My sister moved back to the US with her new husband and daughter after 10 years living in Tokyo. As you can imagine, the transition for my brother-in-law was difficult. Japanese culture is familial and it was difficult to leave his family. His parents, sister and her family, and my brother-in-law shared a home.Though he had learned some English he wasn’t fluent and found it difficult to communicate. He found himself in a new country he had never previously visited and a family to support. Though language was somewhat of a barrier, he found employment quickly and soon became the best worker at his company. His work performance was typical of Japanese workers being respectful of seniority, willing to learn all the jobs at their skill level, and the desire for security and belonging (Moran, et al, 2011). Also, in his generation Japanese workers were employed by the same company for the duration of their career (Moran, et al, 2011). He has worked at the same company since his arrival 20 years ago. The value of striking a work/ life balance, which the younger Japanese are beginning to understand the value of, is something my brother-in-law appreciates about living in the US (Moran, et al, 2011).
I am thankful for the opportunity to have learned about a different culture I otherwise don’t think I would have. The Japanese prefer a “congenial, well-known surroundings, and seek an atmosphere of well focused energy and disciplined good cheer.” (Moran et al, 2011). I am sure my relationship with him has influenced me in a positive way.
Reference:
Abramson, N. R., Moran, R. T., & Moran, S. V. (2014). Managing Cultural Differences. London: Routledge.
Valerie Ann D'amico says
Allison, I enjoyed reading this post simply to be able to read your personal perspective on this type of situation. I think coming to the United States as opposed to Japan (like your sister did) is a completely different experience that most (in America) are unaware of. While there are many things to appreciate when living in the United States, there must be a lot of changes to be made. You mentioned certain topics with regards to the differences in cultures and I would be curious to see how someone else, either from an Asian country or simply anywhere else in the world would compare with your brother-in-law. Would they have a lot of similarities with their first difficulties or would there be more differences? I wonder if certain cultures can adapt to living in the United States better than others. While the Japanese are extremely innovative when it comes to technology and business, I feel as though it may be tough, at least in the beginning, to figure out how everything works. With that said, it sounds like your brother-in-law did just fine so there obviously are similarities and even synergy within the cultures.
ycm5014 says
I think it’s really cool that you are able to bring such first-hand experience to us through your blog, Allison. Thank you for sharing such a personal account. Your sister and her family sounds lovely and it is great to hear that your brother in law has found his way around adjusting to the much, much different conditions that exist in the US compared to his native land.

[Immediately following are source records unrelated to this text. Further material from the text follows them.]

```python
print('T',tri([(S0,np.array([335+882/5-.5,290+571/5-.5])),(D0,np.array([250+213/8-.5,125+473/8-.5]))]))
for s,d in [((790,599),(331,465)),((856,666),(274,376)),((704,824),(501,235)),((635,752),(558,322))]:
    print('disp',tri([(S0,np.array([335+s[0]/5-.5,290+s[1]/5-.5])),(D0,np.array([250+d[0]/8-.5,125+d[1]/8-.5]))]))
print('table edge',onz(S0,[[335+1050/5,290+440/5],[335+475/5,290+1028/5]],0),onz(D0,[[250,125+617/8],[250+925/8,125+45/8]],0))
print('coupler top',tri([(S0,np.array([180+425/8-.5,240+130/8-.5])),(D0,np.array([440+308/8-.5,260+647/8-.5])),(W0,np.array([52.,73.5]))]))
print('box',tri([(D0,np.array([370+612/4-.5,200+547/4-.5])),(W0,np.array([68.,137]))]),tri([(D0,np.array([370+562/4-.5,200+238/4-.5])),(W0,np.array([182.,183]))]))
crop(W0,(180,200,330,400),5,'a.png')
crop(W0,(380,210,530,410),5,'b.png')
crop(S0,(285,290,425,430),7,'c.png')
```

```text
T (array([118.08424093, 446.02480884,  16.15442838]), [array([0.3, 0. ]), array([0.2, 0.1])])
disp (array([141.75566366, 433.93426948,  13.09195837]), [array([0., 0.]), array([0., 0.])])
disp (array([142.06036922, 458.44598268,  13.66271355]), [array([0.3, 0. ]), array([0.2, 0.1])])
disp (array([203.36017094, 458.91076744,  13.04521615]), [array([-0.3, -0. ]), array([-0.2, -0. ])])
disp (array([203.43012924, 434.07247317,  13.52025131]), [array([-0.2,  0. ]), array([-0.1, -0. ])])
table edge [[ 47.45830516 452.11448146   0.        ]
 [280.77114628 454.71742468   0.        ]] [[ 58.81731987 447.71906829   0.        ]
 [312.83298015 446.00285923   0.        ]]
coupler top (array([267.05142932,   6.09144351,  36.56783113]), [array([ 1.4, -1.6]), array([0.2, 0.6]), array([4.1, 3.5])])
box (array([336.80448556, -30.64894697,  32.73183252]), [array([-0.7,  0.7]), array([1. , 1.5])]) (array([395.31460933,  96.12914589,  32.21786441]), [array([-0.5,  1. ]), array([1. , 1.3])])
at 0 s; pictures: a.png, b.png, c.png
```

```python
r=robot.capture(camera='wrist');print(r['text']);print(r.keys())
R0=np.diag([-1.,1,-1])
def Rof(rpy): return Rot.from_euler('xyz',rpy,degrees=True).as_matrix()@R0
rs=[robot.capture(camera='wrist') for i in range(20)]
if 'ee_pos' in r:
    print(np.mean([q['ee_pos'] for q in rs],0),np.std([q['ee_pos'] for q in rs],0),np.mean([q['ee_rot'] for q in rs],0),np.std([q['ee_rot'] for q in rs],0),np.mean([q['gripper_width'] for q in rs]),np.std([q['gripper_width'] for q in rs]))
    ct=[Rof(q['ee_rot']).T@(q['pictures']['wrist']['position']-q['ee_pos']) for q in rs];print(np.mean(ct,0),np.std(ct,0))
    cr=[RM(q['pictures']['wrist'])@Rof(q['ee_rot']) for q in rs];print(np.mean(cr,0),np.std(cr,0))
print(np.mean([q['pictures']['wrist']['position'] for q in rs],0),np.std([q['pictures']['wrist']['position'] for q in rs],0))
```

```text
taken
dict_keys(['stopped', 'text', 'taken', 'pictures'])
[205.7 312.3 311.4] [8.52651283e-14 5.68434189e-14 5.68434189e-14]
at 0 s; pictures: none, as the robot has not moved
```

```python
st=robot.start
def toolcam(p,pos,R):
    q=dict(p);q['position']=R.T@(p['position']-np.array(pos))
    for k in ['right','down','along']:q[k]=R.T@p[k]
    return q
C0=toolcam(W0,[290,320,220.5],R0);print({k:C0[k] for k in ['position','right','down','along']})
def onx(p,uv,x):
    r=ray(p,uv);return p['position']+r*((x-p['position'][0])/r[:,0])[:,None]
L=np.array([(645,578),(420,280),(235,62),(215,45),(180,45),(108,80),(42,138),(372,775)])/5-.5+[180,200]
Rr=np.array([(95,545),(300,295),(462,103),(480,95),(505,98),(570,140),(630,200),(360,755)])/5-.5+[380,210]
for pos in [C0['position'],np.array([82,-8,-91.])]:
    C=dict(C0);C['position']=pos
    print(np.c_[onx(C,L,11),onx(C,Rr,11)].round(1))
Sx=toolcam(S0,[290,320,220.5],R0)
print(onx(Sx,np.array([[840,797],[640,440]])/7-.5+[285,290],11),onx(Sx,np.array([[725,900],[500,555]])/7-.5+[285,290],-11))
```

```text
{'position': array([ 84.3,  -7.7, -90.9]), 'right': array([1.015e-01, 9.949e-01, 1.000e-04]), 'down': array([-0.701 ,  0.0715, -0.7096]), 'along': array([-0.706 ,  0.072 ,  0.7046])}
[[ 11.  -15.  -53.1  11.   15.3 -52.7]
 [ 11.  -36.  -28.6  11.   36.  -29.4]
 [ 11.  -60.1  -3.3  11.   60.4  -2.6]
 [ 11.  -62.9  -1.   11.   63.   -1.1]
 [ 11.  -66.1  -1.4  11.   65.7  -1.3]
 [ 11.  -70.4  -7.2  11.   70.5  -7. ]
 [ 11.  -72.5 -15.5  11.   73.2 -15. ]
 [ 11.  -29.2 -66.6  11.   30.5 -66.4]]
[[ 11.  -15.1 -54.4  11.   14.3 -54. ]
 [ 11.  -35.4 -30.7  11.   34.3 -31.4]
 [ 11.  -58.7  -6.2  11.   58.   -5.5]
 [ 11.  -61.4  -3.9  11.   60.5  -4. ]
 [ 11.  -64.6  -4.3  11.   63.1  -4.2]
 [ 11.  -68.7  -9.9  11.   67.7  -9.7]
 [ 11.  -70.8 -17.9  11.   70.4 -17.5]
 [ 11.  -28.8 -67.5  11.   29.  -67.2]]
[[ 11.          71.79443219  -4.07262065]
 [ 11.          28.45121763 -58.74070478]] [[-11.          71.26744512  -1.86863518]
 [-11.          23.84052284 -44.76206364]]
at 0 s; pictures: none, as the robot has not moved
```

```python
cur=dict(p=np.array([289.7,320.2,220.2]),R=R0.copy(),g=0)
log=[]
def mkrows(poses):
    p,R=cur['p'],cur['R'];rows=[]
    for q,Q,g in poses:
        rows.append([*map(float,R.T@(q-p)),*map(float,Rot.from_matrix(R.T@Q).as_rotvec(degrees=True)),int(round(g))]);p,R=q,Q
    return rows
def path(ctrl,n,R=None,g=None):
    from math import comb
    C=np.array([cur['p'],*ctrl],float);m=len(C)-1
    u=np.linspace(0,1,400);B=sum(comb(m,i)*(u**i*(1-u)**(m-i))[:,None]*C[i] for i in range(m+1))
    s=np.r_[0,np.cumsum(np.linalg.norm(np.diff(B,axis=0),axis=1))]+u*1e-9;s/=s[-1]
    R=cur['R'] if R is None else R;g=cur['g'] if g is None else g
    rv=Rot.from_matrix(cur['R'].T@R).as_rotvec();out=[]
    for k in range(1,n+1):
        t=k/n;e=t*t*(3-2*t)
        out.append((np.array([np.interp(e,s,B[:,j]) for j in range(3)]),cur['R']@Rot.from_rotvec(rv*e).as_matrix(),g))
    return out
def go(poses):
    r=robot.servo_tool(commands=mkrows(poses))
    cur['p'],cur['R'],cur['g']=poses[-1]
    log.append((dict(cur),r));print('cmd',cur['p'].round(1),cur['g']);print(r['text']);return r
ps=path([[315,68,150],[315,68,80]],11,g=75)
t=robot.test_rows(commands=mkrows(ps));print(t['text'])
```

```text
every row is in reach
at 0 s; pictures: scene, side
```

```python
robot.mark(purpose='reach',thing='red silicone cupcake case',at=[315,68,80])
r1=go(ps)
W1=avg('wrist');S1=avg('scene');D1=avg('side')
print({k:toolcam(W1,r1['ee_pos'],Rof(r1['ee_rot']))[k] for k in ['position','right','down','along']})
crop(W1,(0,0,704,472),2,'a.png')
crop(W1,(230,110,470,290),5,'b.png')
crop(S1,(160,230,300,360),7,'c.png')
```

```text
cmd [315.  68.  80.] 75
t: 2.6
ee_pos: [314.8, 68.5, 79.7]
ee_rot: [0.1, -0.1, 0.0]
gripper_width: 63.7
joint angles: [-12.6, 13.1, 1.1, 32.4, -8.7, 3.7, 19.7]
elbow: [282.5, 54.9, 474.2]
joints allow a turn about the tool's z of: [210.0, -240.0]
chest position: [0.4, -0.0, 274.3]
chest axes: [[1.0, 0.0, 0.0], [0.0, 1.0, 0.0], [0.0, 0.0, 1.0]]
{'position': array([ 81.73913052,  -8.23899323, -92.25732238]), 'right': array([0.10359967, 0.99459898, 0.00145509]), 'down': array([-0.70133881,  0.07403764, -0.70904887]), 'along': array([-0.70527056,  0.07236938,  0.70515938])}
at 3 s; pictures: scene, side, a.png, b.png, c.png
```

You made several comments about things that I truly appreciate about the Japanese culture, what little I know of it. My daughter had a little boy in her class, I’ll call him K, that was from Japan. His father was working here for 3-year contract. K was the sweetest thing ever, he learned English remarkably well over the 3 year course and came to spend a ton of time at my house. He loved it and call me Mom and my husband Dad – not because he didn’t have someone to call that, but because that’s what my daughter calls us and I believe that he views that as a sign of respect. Each time he came over K’s mom would arrive with a giant bag filled with goodies for the kids and something special for our family from Japan.
From getting to know that family, they clearly place great importance on education and being polite. I would also say that they are very proud to be Japanese – I loved learning about Tokyo from them, and our daughter begs us to take her for a visit! In reading the section in our text book on Values and Standards I found myself frequently remembering small instances and gestures from that family that did make an impact on our family. They had a fun loving outlook on life, and we are thrilled to still be in touch with them!